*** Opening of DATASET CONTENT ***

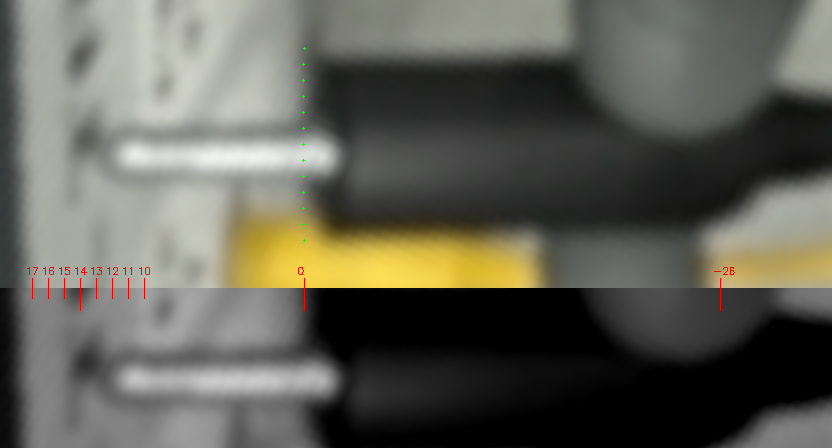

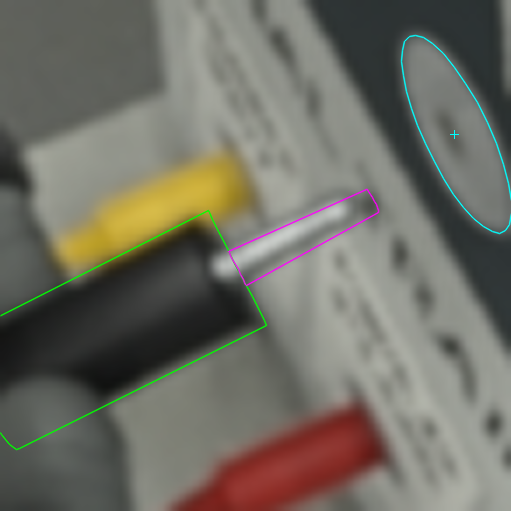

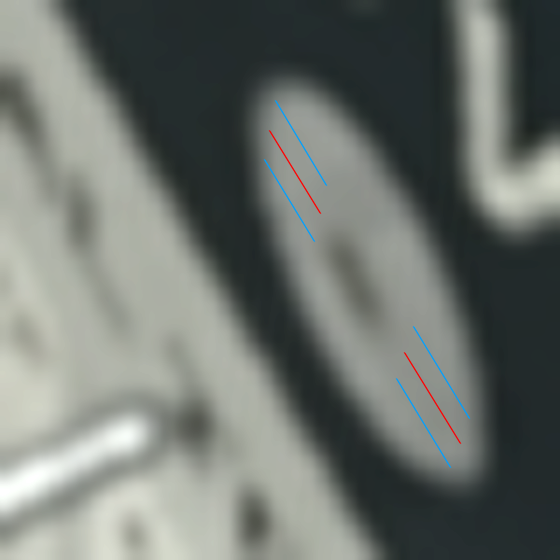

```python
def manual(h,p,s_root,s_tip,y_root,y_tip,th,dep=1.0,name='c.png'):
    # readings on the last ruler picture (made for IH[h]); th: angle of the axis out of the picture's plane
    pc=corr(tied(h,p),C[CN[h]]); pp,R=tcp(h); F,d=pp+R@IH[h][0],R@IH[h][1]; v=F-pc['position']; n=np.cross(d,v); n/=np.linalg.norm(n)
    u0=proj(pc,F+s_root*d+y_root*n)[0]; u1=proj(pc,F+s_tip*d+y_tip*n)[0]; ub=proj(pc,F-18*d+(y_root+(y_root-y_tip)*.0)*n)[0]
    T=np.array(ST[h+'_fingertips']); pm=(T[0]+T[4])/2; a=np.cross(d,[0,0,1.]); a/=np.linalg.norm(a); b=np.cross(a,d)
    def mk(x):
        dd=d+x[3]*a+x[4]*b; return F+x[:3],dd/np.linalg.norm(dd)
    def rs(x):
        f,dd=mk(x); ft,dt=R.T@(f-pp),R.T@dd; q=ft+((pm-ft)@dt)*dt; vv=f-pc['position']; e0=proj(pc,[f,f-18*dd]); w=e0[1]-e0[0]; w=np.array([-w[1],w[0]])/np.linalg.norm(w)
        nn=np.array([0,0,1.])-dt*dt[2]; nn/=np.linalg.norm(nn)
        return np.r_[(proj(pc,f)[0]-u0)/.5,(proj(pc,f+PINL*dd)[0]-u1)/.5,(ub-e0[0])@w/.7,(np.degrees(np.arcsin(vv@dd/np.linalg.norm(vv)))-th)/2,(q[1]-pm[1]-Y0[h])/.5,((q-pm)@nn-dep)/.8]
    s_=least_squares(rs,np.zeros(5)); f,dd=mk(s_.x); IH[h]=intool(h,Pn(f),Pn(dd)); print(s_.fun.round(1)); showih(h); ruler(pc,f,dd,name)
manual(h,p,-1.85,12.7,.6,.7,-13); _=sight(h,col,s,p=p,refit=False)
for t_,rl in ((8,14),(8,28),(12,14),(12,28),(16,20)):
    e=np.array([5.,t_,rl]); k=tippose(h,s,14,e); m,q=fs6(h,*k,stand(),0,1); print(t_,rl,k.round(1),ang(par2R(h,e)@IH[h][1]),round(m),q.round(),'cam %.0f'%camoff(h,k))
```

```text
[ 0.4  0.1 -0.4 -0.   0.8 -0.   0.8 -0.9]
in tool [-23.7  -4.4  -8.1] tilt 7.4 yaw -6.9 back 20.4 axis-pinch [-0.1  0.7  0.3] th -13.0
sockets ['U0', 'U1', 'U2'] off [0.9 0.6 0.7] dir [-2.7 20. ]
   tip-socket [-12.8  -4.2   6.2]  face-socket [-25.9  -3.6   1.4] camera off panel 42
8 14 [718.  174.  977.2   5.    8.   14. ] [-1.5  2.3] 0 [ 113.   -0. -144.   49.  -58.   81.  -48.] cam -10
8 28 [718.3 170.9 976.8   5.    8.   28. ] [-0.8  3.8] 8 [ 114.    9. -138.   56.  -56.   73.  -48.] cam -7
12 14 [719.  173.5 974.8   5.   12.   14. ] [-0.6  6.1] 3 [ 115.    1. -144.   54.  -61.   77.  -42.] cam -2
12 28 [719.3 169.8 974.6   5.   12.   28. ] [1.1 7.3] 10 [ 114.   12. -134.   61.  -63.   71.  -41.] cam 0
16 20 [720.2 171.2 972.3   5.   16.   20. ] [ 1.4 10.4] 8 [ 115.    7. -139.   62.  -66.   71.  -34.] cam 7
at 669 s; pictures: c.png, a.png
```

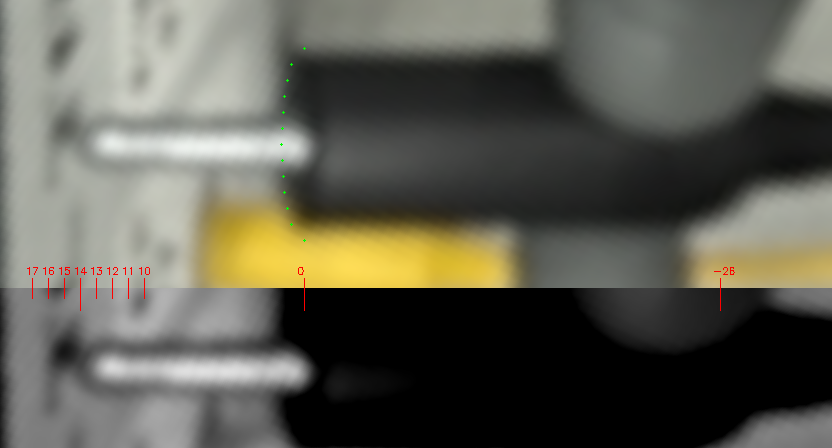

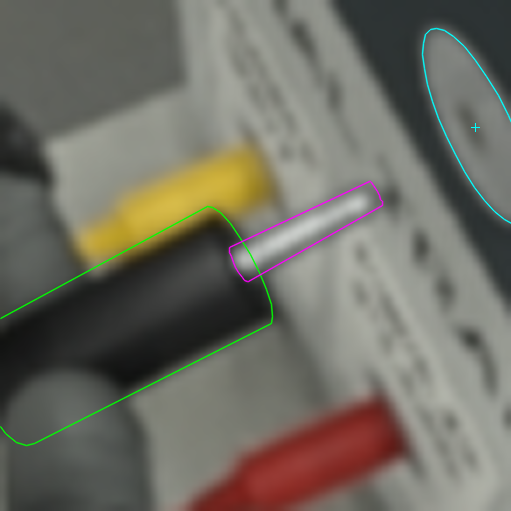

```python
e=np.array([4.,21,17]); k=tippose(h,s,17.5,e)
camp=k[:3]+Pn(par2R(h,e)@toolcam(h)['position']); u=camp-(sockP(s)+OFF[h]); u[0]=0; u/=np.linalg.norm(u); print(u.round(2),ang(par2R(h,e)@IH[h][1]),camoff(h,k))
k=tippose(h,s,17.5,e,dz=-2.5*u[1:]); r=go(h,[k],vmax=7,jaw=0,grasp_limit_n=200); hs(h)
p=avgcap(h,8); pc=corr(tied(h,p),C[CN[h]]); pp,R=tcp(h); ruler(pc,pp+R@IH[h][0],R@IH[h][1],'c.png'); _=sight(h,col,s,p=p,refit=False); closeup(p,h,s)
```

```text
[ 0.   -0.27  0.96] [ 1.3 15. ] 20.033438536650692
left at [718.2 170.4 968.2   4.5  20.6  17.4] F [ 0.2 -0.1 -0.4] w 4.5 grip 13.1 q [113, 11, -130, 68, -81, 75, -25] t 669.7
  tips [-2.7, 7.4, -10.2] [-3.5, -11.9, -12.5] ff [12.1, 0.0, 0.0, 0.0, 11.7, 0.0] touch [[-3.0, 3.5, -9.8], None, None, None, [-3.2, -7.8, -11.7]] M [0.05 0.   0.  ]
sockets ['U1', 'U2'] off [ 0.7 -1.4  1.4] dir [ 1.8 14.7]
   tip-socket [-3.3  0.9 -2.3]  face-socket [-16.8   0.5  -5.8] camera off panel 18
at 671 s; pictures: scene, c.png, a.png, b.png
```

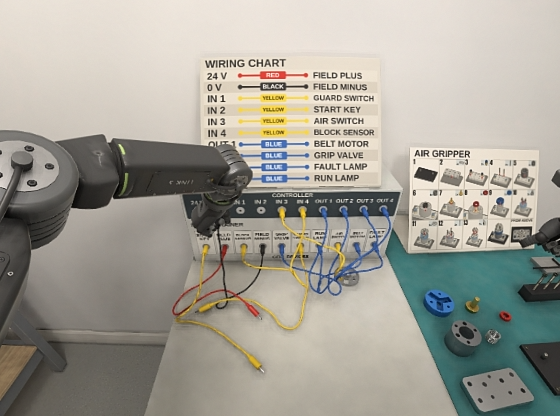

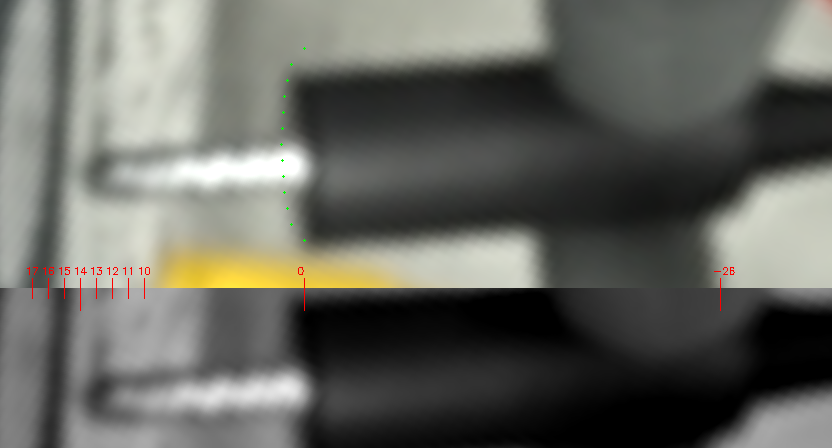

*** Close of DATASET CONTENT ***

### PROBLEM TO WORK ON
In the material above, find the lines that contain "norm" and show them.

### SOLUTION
    pc=corr(tied(h,p),C[CN[h]]); pp,R=tcp(h); F,d=pp+R@IH[h][0],R@IH[h][1]; v=F-pc['position']; n=np.cross(d,v); n/=np.linalg.norm(n)
    T=np.array(ST[h+'_fingertips']); pm=(T[0]+T[4])/2; a=np.cross(d,[0,0,1.]); a/=np.linalg.norm(a); b=np.cross(a,d)
        dd=d+x[3]*a+x[4]*b; return F+x[:3],dd/np.linalg.norm(dd)
        f,dd=mk(x); ft,dt=R.T@(f-pp),R.T@dd; q=ft+((pm-ft)@dt)*dt; vv=f-pc['position']; e0=proj(pc,[f,f-18*dd]); w=e0[1]-e0[0]; w=np.array([-w[1],w[0]])/np.linalg.norm(w)
        nn=np.array([0,0,1.])-dt*dt[2]; nn/=np.linalg.norm(nn)
        return np.r_[(proj(pc,f)[0]-u0)/.5,(proj(pc,f+PINL*dd)[0]-u1)/.5,(ub-e0[0])@w/.7,(np.degrees(np.arcsin(vv@dd/np.linalg.norm(vv)))-th)/2,(q[1]-pm[1]-Y0[h])/.5,((q-pm)@nn-dep)/.8]
camp=k[:3]+Pn(par2R(h,e)@toolcam(h)['position']); u=camp-(sockP(s)+OFF[h]); u[0]=0; u/=np.linalg.norm(u); print(u.round(2),ang(par2R(h,e)@IH[h][1]),camoff(h,k))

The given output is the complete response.